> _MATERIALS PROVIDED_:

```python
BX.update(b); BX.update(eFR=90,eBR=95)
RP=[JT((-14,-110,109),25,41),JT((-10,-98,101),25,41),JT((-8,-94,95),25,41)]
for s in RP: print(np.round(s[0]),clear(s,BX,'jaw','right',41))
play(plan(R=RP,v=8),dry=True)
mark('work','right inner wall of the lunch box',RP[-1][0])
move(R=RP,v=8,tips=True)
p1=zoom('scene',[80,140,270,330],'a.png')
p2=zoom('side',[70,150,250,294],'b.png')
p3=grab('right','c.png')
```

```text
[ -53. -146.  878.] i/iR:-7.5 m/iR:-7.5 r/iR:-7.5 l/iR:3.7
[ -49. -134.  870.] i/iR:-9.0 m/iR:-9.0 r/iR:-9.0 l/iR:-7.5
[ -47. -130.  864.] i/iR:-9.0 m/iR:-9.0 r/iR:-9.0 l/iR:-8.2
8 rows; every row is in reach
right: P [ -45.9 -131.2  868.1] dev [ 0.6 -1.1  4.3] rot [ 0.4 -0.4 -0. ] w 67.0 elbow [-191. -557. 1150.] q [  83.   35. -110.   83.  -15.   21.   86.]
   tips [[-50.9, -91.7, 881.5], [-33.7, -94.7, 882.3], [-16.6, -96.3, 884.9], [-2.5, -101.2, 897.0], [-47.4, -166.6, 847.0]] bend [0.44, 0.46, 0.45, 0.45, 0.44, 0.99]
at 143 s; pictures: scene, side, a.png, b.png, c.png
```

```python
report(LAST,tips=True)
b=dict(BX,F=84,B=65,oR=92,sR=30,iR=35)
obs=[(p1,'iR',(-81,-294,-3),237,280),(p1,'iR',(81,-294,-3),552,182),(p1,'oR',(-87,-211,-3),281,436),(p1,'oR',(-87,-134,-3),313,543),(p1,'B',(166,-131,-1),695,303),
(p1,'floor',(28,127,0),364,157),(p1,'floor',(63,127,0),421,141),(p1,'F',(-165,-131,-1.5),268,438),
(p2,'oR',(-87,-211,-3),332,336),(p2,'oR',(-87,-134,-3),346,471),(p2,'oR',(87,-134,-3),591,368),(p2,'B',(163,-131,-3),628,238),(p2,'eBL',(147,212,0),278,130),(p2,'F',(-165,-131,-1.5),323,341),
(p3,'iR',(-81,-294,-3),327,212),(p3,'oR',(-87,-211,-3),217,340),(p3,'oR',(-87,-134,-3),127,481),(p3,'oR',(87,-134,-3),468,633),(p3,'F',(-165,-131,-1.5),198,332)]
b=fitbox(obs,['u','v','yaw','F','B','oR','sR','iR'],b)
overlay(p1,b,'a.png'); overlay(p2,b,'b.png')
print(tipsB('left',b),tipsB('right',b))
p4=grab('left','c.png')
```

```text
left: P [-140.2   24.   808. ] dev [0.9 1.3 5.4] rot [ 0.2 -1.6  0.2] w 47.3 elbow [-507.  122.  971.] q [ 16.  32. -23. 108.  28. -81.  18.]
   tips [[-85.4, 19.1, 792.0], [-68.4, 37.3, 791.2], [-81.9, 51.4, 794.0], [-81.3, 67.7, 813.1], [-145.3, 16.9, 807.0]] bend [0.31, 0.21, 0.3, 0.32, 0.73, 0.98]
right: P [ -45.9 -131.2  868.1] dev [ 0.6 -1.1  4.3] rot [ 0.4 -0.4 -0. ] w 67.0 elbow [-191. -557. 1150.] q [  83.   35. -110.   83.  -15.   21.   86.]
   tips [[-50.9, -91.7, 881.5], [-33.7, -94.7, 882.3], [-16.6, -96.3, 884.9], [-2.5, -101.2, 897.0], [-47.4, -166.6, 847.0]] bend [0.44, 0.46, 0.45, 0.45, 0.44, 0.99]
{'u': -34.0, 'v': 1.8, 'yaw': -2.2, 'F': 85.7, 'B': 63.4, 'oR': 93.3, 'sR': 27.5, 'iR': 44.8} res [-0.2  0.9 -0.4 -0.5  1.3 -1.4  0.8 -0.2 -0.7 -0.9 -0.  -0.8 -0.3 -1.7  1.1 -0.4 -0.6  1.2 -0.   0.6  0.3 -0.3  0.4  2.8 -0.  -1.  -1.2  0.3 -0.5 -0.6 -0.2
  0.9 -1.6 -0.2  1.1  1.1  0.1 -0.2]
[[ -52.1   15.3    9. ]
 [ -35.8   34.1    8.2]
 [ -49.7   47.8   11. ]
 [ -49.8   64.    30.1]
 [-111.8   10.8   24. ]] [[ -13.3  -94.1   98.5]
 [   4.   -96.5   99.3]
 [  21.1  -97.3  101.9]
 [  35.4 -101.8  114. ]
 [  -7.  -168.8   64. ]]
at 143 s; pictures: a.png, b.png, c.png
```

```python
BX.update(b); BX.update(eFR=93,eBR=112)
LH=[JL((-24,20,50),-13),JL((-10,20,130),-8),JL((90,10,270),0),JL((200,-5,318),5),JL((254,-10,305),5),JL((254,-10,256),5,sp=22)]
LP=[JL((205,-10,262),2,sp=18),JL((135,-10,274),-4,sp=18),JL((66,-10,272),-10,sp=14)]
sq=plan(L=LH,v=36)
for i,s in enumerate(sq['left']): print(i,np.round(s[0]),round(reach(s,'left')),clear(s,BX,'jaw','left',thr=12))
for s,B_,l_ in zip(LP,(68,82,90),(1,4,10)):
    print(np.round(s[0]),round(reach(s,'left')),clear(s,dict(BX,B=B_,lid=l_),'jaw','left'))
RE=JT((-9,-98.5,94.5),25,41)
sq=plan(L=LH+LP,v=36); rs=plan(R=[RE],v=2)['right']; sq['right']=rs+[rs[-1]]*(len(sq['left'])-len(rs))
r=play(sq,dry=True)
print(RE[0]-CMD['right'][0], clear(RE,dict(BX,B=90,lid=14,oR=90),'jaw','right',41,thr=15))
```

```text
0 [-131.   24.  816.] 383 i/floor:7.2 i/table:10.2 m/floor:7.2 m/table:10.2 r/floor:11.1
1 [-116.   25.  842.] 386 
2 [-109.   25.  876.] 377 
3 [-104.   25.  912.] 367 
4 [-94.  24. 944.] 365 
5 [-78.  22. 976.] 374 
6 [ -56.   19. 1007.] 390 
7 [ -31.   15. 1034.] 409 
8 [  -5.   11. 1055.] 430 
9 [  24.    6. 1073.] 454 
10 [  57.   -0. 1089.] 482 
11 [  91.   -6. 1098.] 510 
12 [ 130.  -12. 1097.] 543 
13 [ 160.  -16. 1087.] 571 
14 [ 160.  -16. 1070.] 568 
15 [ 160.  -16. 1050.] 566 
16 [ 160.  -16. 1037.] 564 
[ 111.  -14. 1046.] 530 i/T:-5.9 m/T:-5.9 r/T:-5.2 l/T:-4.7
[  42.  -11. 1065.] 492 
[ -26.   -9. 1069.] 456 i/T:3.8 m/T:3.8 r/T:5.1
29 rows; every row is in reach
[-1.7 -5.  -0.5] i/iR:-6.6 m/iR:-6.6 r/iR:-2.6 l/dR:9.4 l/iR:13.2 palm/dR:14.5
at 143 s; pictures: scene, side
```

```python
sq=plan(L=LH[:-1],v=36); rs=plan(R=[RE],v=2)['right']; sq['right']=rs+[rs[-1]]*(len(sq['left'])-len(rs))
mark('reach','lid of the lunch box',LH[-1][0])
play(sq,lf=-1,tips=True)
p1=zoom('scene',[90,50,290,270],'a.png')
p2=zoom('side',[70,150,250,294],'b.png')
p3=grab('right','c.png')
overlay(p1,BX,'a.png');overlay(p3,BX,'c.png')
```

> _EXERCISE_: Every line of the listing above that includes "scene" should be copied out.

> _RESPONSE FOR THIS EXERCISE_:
p1=zoom('scene',[80,140,270,330],'a.png')
at 143 s; pictures: scene, side, a.png, b.png, c.png
at 143 s; pictures: scene, side
p1=zoom('scene',[90,50,290,270],'a.png')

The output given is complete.